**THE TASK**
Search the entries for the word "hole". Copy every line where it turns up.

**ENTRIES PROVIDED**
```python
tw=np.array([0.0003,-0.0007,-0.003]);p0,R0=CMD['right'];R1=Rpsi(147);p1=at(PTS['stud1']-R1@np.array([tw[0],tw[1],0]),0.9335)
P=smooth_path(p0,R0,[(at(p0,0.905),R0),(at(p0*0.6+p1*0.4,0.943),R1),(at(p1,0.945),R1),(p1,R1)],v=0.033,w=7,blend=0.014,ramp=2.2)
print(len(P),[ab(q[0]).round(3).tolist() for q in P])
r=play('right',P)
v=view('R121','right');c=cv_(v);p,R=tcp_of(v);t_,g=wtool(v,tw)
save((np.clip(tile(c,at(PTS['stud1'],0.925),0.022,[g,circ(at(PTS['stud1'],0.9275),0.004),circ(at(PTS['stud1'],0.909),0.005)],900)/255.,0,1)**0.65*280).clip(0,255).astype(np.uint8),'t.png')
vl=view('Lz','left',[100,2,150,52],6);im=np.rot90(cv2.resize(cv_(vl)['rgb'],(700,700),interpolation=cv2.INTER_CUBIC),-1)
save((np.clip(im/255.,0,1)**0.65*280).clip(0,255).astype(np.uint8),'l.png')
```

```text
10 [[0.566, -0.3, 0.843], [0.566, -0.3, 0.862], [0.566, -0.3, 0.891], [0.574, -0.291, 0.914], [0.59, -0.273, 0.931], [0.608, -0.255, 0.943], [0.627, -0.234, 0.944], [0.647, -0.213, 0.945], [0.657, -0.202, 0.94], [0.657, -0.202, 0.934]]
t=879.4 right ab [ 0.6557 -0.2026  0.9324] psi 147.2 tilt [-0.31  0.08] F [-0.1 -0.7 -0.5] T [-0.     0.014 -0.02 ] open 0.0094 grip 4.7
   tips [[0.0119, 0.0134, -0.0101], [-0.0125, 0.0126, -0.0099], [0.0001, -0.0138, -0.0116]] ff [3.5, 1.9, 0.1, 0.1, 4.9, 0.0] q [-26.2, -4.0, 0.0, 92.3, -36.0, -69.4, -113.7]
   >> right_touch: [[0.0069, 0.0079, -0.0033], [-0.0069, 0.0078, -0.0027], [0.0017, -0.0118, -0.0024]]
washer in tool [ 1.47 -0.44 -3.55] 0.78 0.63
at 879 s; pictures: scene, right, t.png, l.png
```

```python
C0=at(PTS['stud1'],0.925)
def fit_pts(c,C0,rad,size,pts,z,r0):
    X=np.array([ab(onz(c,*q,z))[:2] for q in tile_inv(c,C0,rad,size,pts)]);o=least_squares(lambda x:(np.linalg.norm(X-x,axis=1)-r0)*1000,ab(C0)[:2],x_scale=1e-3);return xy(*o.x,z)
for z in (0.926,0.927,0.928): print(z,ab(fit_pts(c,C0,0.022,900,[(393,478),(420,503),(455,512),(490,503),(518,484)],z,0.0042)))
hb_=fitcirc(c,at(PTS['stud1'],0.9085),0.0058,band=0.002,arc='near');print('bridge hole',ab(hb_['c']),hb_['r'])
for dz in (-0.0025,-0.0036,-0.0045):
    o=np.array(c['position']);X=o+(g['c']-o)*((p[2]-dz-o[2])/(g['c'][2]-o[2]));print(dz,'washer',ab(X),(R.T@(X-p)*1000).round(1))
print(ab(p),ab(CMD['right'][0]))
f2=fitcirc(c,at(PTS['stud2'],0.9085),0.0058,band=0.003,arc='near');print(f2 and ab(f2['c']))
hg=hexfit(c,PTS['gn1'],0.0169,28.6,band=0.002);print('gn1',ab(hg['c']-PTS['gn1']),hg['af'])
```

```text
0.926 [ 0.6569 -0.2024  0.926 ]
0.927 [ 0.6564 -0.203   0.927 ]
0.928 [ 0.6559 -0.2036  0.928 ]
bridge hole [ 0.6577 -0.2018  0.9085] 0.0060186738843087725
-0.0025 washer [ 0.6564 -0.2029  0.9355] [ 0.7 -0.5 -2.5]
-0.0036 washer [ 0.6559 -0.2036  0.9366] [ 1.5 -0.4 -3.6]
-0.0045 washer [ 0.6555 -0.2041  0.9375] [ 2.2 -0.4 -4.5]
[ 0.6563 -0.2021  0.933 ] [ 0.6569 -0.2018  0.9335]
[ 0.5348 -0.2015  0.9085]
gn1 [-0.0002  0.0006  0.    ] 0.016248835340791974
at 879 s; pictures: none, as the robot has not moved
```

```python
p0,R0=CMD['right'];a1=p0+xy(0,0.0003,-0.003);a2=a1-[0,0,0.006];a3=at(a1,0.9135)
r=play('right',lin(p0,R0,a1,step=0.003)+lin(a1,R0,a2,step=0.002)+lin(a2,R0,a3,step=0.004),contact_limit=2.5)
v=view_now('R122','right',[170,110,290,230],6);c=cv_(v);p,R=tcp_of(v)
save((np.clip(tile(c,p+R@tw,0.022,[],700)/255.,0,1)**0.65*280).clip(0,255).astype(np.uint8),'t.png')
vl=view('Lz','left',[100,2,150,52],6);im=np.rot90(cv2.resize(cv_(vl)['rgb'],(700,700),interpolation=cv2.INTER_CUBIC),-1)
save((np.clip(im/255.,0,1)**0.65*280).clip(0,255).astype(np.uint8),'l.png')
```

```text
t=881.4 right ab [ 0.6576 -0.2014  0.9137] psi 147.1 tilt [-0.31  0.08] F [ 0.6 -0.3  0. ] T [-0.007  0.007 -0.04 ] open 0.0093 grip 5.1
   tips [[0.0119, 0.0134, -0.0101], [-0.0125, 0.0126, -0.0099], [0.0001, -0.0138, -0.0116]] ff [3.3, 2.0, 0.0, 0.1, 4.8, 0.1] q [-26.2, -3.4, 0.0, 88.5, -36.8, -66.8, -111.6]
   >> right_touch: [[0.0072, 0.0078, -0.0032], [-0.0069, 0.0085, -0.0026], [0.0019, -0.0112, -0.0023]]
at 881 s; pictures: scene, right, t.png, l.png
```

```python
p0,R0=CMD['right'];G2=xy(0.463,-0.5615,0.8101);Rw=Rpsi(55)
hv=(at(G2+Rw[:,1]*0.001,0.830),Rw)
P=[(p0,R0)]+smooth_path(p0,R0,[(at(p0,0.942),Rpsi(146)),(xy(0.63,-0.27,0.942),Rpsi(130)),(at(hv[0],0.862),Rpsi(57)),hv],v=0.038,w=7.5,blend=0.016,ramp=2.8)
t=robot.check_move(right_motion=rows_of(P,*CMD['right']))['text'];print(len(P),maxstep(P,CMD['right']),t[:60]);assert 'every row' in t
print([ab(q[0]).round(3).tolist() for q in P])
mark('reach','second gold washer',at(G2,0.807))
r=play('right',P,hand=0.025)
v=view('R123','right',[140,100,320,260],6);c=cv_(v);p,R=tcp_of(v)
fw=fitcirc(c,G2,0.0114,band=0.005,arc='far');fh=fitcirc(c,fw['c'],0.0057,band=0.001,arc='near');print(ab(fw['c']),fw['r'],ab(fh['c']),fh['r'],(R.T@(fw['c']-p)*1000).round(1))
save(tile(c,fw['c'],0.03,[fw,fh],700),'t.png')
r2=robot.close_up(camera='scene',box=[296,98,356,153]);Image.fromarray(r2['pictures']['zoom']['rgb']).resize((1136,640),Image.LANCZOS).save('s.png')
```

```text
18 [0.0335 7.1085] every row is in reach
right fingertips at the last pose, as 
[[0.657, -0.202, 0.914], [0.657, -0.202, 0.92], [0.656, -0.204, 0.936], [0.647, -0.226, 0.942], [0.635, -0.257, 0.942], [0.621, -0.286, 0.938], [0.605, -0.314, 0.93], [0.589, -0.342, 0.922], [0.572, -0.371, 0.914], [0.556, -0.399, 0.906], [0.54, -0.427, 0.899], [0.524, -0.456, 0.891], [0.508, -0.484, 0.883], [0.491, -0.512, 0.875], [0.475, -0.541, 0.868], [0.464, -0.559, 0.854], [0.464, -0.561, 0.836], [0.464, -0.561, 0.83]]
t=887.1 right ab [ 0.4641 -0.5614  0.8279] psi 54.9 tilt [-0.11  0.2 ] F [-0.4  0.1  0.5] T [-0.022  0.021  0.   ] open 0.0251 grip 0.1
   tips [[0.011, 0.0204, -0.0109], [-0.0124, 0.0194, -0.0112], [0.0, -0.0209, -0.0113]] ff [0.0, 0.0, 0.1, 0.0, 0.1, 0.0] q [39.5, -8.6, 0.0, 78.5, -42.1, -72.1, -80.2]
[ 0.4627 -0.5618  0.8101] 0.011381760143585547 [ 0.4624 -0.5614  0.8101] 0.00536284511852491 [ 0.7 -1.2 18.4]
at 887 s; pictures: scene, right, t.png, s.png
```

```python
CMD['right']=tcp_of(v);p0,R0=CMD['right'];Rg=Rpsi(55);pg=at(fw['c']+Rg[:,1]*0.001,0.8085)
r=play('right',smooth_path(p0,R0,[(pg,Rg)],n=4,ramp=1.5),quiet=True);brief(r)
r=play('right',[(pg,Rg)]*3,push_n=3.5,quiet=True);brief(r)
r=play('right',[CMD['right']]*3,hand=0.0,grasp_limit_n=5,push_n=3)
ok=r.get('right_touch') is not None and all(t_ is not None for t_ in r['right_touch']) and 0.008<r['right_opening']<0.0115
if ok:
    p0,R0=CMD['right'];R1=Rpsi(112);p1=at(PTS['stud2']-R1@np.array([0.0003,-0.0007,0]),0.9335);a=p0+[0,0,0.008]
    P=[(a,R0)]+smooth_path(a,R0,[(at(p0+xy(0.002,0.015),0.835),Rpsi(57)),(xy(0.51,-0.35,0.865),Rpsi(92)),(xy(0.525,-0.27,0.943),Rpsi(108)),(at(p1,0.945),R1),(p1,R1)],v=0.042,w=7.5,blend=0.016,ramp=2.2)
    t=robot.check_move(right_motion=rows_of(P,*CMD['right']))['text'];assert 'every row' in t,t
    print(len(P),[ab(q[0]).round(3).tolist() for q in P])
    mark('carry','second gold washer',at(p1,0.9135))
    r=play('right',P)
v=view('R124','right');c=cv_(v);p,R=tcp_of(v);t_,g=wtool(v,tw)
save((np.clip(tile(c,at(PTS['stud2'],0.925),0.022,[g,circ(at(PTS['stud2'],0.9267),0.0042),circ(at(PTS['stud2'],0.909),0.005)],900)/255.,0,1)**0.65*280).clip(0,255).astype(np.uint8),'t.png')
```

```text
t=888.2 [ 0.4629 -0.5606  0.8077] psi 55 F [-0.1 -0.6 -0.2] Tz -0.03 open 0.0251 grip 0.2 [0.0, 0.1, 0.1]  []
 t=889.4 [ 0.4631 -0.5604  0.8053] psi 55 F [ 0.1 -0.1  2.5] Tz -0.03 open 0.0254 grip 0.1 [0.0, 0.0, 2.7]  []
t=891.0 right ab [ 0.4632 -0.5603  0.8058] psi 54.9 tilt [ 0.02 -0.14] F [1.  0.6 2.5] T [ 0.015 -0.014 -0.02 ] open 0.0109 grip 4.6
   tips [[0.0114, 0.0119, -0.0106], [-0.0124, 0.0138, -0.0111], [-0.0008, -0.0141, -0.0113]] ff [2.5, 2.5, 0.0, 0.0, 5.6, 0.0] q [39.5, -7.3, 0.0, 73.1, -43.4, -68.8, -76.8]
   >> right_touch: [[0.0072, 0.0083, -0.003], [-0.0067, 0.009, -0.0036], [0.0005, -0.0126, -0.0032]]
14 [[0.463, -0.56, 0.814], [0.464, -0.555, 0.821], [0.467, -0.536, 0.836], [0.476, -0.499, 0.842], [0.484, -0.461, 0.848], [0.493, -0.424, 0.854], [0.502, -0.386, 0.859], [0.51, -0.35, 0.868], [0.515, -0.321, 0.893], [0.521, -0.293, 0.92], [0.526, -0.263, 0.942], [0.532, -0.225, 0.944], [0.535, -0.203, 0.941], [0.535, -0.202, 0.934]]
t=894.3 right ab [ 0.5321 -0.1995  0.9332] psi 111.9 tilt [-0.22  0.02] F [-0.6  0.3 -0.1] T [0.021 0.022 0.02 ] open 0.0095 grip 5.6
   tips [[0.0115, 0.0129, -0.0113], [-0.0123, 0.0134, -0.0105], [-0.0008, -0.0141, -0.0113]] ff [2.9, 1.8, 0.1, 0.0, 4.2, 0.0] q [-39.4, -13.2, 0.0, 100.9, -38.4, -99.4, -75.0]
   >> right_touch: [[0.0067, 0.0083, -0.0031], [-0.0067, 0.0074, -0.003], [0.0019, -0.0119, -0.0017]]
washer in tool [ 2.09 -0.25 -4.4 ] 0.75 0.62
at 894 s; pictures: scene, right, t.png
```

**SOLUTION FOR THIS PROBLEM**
hb_=fitcirc(c,at(PTS['stud1'],0.9085),0.0058,band=0.002,arc='near');print('bridge hole',ab(hb_['c']),hb_['r'])
bridge hole [ 0.6577 -0.2018  0.9085] 0.0060186738843087725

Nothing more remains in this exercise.